Neste fim de semana que passou morreu um colega aqui do escritório. Teve um ataque cardíaco e, aos quarenta e dois anos, não resistiu. Quarenta e poucos anos e nem sequer teve a hipótese de apanhar um susto. Há duas noites, outro colega acabou no hospital com duas artérias entupidas e a precisar de um cateterismo. Ao primeiro não lhe conhecia hábitos alimentares, de exercício ou de sono mas estou certa que o segundo não trata assim tão mal de si, não fumando, fazendo exercício e comendo sempre comida caseira, com uma dieta rica em peixe e carnes brancas. Na verdade, nada foi suficiente para evitar uma morte e um grande susto.
Muitas vezes ouvimos histórias de pessoas que não cuidam de si, que vivem lado a lado com os excessos, o que muitas vezes se confunde com apreciar o melhor que a vida nos pode dar. Outras tantas vezes chegam-nos aos ouvidos relatos da injustiça que é ver partir pessoas que cuidavam de si, que se preocupavam com a sua saúde e bem estar, que pensavam estar assim a proteger-se e prolongar a vida. É claro que existem factores como a hereditariedade, que muitas vezes se desconhecem e na maioria dos casos não são visíveis. Só que, bottom line, no final não importa.
Sempre que eu entro num avião, encho-me de nervos por pensar que me estou a colocar em perigo voluntariamente. Que podia estar melhor com os pés bem assentes no chão, que preferiria andar de carro, mesmo sabendo que as estatísticas dizem que os aviões são bastante mais seguros. E o único pensamento nesse momento, para além da ideia de morrer, claro , é só um: o meu filho ficava sem mãe se me acontecesse alguma coisa. Mas agora penso em tudo o resto, toda a gordura que me pode estar a entupir as veias, todo o exercício que podia estar a fazer, todo o stress que já não consegui evitar e sinto-me desconsolada por me lembrar do óbvio: não a podemos controlar. Ela chegará quando tiver de ser, da maneira que esperámos ou apanhando todo o mundo desprevenido, sem qualquer consideração pelos que cá ficam. E eis que eu, chegada quase aos trinta e cinco anos, me vejo ainda na posição de me ver confrontada com a minha mortalidade e achar que a) afinal ainda sou imortal e b) não quero mesmo morrer.
Custa-me pensar na morte, especialmente na minha morte ou na do miúdo.
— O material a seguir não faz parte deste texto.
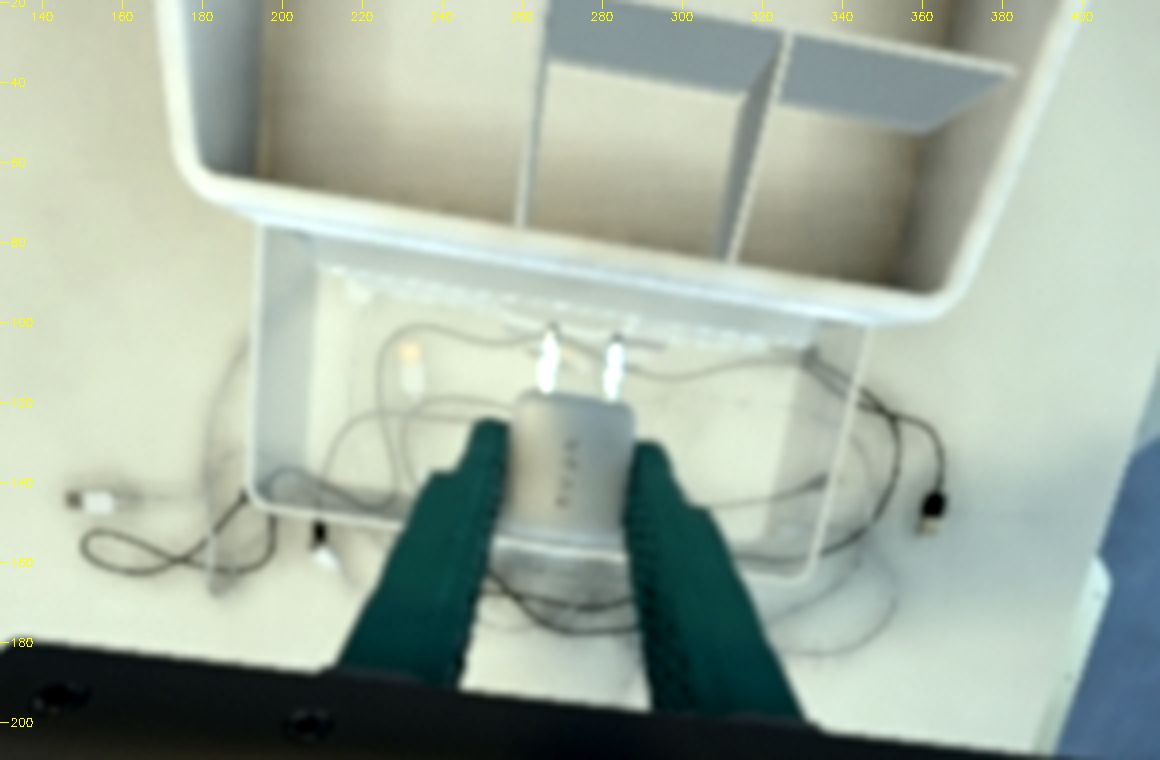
Muitas vezes imagino que vamos ser assim para sempre: eu vou ter sempre trinta e tal, ele vai sempre ter três e fazer birras. Só que um dia ele vai ser maior do que eu e vai apresentar -me namoradas. E eu perderei mobilidade e serei ainda mais chata e terei o cabelo completamente branco, embora já não falte muito. Pensava que era mais fácil envelhecer mas não é. Ver o corpo a mudar, perder paciência para umas coisas, ganhar para outras, perder agilidade, ganhar dores em articulações que não conhecíamos antes, resmungar muito mais. Eu pensava que ia passar por isso na boa, só que não é bem assim porque olhar para os nossos filhos é ver a nossa própria finitude e isso é cruel.
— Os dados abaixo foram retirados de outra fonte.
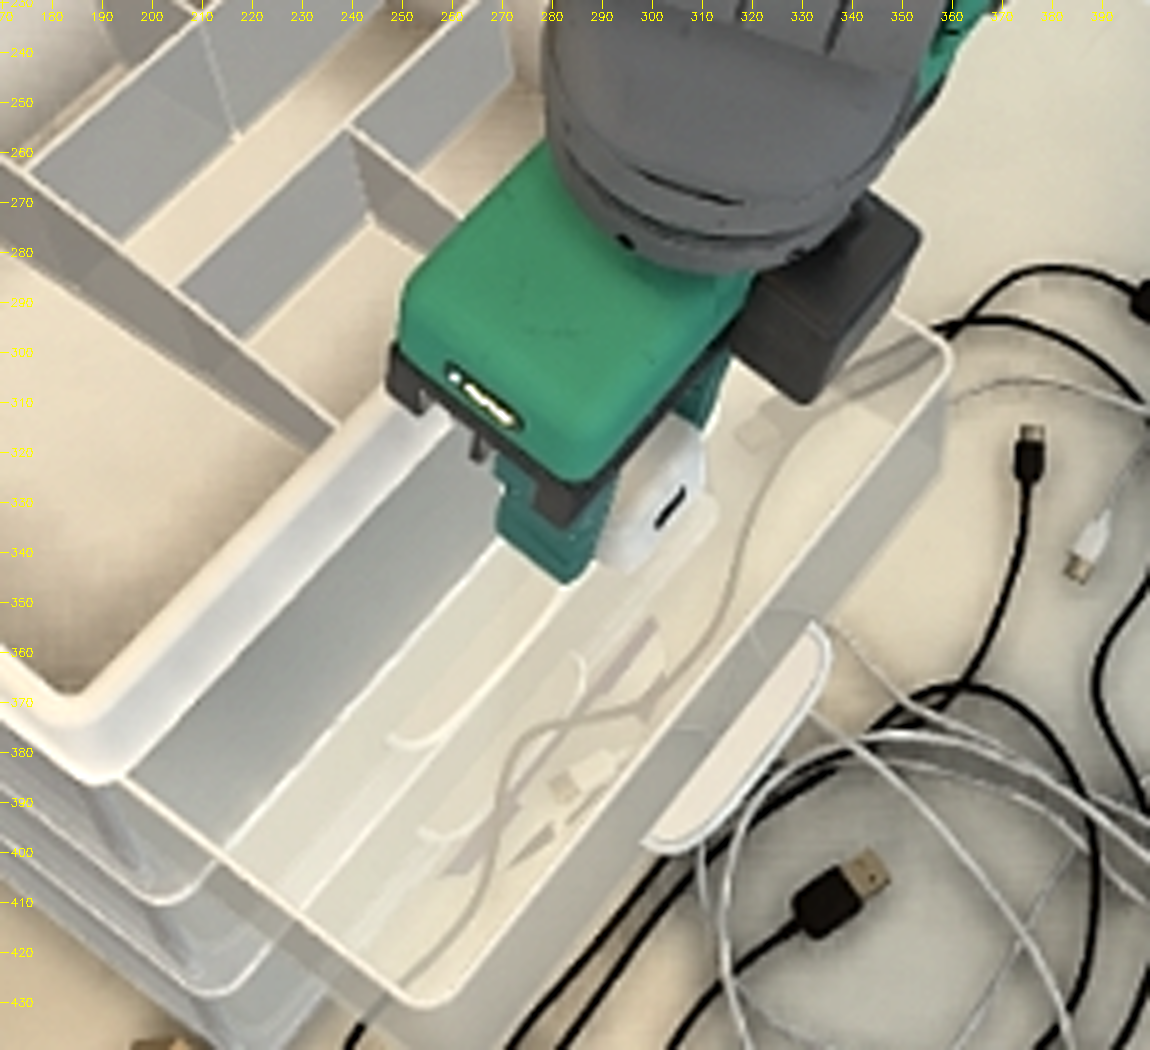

Por isso, esta manhã ia saindo de casa com um aperto no coração. Pela primeira vez desde que se despede intencionalmente, o meu filho não queria despedir-se de mim. Simplesmente ficou a olhar para mim enquanto eu lhe perguntava várias vezes se não me queria dar um beijinho. E só quando eu já estava quase a trancar a porta correu para ela a chorar, muito arrependido por me ter ignorado. Eu não quero sair de casa todos os dias a pensar se fiz tudo o que queria fazer e se me tinha despedido convenientemente. Mas penso muitas vezes nisso, especialmente nos dias em que saio de casa ainda no escuro, sem ter sequer escutado ou visto o miúdo a dormir. Enfim, tudo isto é resultado do ambiente que se vive no escritório nos últimos dias, é um facto. Já perdi tempo e tempo a pensar no que seria do meu filho se eu não existisse porque mesmo que tenha um grande pai, não pode por isso dispensar a sua mãezinha. E por isso gosto de o beijar e ser beijada, dar aquele abracinho logo de manhã. O meu plano é apenas não deixar nada por fazer.